A Tribute to Caetano Veloso (2012)




Por: Cleber Facchi



Não há expressão que melhor defina a obra de Caetano Veloso do que “diversidade”. Em mais de quarenta anos de carreira, a extensa discografia do cantor e compositor baiano já mergulhou nas cores da psicodelia, provou dos temperos latinos, passeou pelo samba em suas muitas formas até se acomodar nos ruídos e distorções típicas do novo rock. Com uma trajetória pontuada por acertos e erros bem delimitados – A Foreign Sound (2004) e a parceira com Maria Gadú em 2011 ainda não fazem o menor sentido -, o cantor alcança os 70 anos de vida mantendo uma sobriedade e uma produção rara, recebendo pelas mãos de jovens (e alguns velhos) representantes da música mundial um bem elaborado presente de aniversário: A Tribute to Caetano Veloso (2012, Universal).

Com faixas que passeiam pelos mais distintos aspectos da obra de Caetano, o registro acumula ao longo de 16 composições a mesma diversidade que tanto define a trajetória do músico. Entre músicas que percorrem clássicos como Transa (1972), Araçá Azul (1972) e Cinema Transcedental (1979), artistas vindos de diferentes gerações, propostas e referências ampliam os experimentos e caminhos já percorridos pelo baiano, pintando com novidade clássicos e algumas canções que sustentam o Lado B do artista. Surgem assim criações memoráveis, como o acabamento assertivo dado por Céu e os parceiros de banda a Eclipse Oculto ou a belíssima transformação de Da maior importância (eternizada por Gal Costa) na voz agridoce de Tulipa Ruiz.

Há quem possa atestar que parte do acerto que define o registro tributo está no vasto (e riquíssimo) material deixado por Veloso ao longo dessas quatro décadas de interruptas produções. Entretanto, mais do que reviver clássicos incontestáveis da música nacional, parte fundamental do que engrandece o álbum está na maneira sutil como alguns artistas revivem porções esquecidas e algumas até não descobertas da obra do baiano. Borbulham assim faixas como Michelangelo Antonioni na interpretação doce de Beck, The Empty Boat em acabamento suntuoso na parceria de Chrissie Hynde e o trio +2, além de Quem Me Dera, que substitui o encontro de Gal e Caetano por Rodrigo Amarante e Devendra Banhart.



Ainda que concentre uma boa soma de acertos e reformulações que por vezes parecem maiores do que as versões originais, não há como fechar os olhos (e ouvidos) para alguns claros desarranjos que permeiam a coletânea.
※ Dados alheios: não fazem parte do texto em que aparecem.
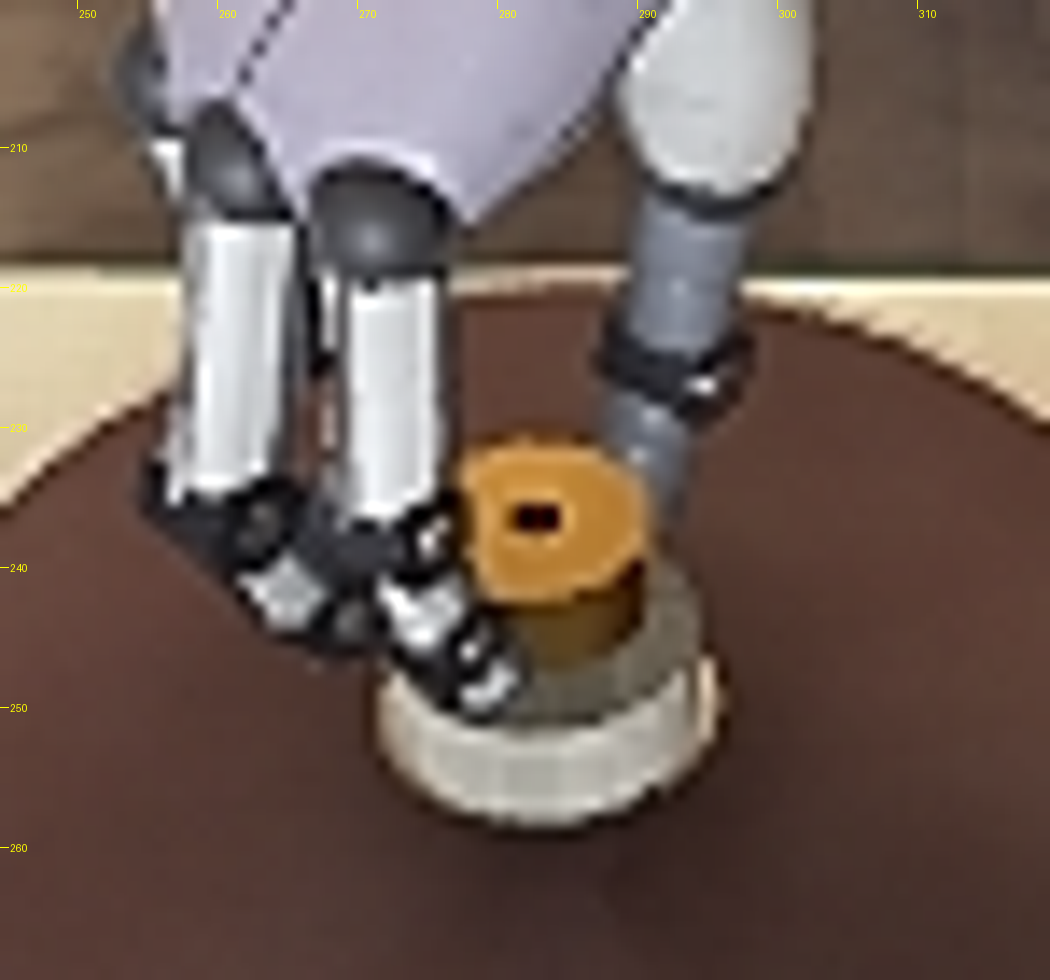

Seja pela inclusão desnecessária e deveras convencional de Peter Gast (na voz de Seu Jorge) ou pela reformulação pouco atrativa de Trilhos Urbanos (na voz de Luísa Maita), o tributo perde um pouco do valor quando deixa de lado a proposta experimental da obra de Veloso para incorporar trechos óbvios. Algo que a versão deveras dramática (e penosa) de Força estranha (nos vocais de Miguel Poveda) exemplifica como o ponto mais cansativo do registro.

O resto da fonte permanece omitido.